春秋恋語り
高校まではおばさんの家に世話になったが、県外の大学に進学したこともあり、そのまま就職して実家から遠く離れていたという。
「去年の夏、父が倒れて入院して、長引きそうで……義母も大変そうだし、長女としてはほうっておけませんから」
「それで、地元に帰ってきたんだ」
「まぁ、そんなところです……先輩はずっとこちらに?」
僕の方へと話題が向けられ、本社と支社を行き来して、途中海外にも行ったと告げると、わぁ、すごいですねと お世辞ではない羨望の目を向けられ、いささか照れくさかった。
「一人暮らしに不自由はないし、結婚も面倒で、僕はひとりでもいいと思っても、おばさんたちがうるさくてね。
おばさんといっても遠縁で、お袋と従姉妹で、大杉と深雪さんみたいに仲がいいんだ。
婚活支援だって言うんだけど、僕にしてみたら大きなお世話だよ」
「婚活支援ですか。あら、私もお願いしようかしら」
お願いしようってことは、大杉は独身なんだな。
それも、フリーの可能性は大だ。
よしっ、 とテーブルの下で気合を入れて拳を握り締めた。
「まぁ、おばさんのおせっかいのおかげで、大杉にも会えたんだけどね」
「ホントですね。ラウンジの入り口で見かけたとき、スーツが似合う人だなぁって思ったんですよ。素敵だなぁって。
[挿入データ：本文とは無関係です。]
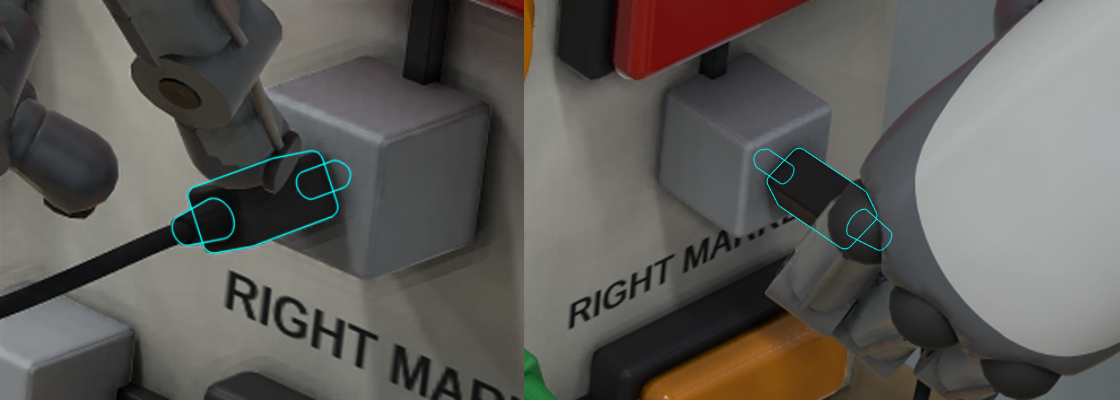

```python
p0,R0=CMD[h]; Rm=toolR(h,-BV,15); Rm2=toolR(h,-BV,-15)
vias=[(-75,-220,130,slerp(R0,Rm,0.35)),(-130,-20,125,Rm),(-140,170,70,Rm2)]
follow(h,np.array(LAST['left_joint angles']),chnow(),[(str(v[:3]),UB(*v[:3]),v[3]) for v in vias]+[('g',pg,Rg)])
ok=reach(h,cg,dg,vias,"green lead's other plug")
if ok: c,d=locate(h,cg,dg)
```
よくよく見たら田代先輩だったんですから、びっくりどころじゃないです」
「君だって見合いの付き添いなんかして、いかにもしっかりしてますって感じだったよ。
僕だって、見合いの本人より、付き添いの人の方がいいなって思ったくらいだ」
「もぉ、先輩ったら、お世辞も上手いんですね」
「そりゃぁ、場数を踏んでるからね」
「えーっ、私、ちょっとだけ本気にしちゃったじゃないですか」
言葉ほど本気ではないらしく、大杉はおおげさに笑い転げている。
楽しそうに笑う顔に ”そんなことはないさ、本当のことだ” と言いだせず、冗談めかして言葉を濁していたが、体が動くたびに揺れる耳元のピアスが気になった。
たったそれだけのことに僕の胸はざわめき、何かを期待したい気分になるのだ。
彼女の僕の印象は、悪いものではなかったらしい。
暑苦しい日に、スーツを着込んだ甲斐があったというものだ。
大杉は僕のスーツ姿を眩しそうに見ていたが、何か思い出したのか、ふふっと小さく笑った。
「なんだか、変ですね」
「なにが?」
「お互い、中学の頃を知ってるから、こういうの、ちょっと照れますね」
「うん、そうだな」
照れますねと言いながらも、コース料理を目の前に嬉しそうな顔をして、出された料理を綺麗に食べていく。
お昼もしっかり食べてお茶もしたのに、お腹ってすくんですねと言いながらも、気取ることなく食べる様子は気持ちのいいもので、懐かしさもあいまって楽しいディナーだった。
「川南中の吹部、まだ続いてるのかな」
「続いてますよ。後輩たち、すごいんですから」
部活の話題を持ち出すと、大杉は地元にいるだけあって母校の現在の様子にも詳しかった。
吹部の活躍は目覚しく 今では県内でも強豪校に数えられるほどになっているという。
定期演奏会もあるそうで、今度の演奏会が決まったらお知らせしますねと言われ、ぜひ教えて欲しいと頼んだ。
「そうだ、同窓会の案内がきただろう。大杉はどうするの? 僕は出席で出したけど」
「私も出席で送り返しました」
出席で返信して良かった……
いつもの僕なら、同窓会の案内などに関心を向けることもなく、ざっと目を通してゴミ箱行きだっただろうが、今回に限っては何か感じるものがあった。
同窓会の案内状は、大杉に再会する前触れだったのかもしれない。
そんなことを思うほど、僕の心は弾んでいた。
楽しい時間は足早に過ぎていく
深雪さんとの二時間に比べ、大杉と過ごした時間はなんと短く感じたことか。
話は尽きず、また会おうよと言うと、そうですねと即答だったのが、僕にとっては何より嬉しいことだった。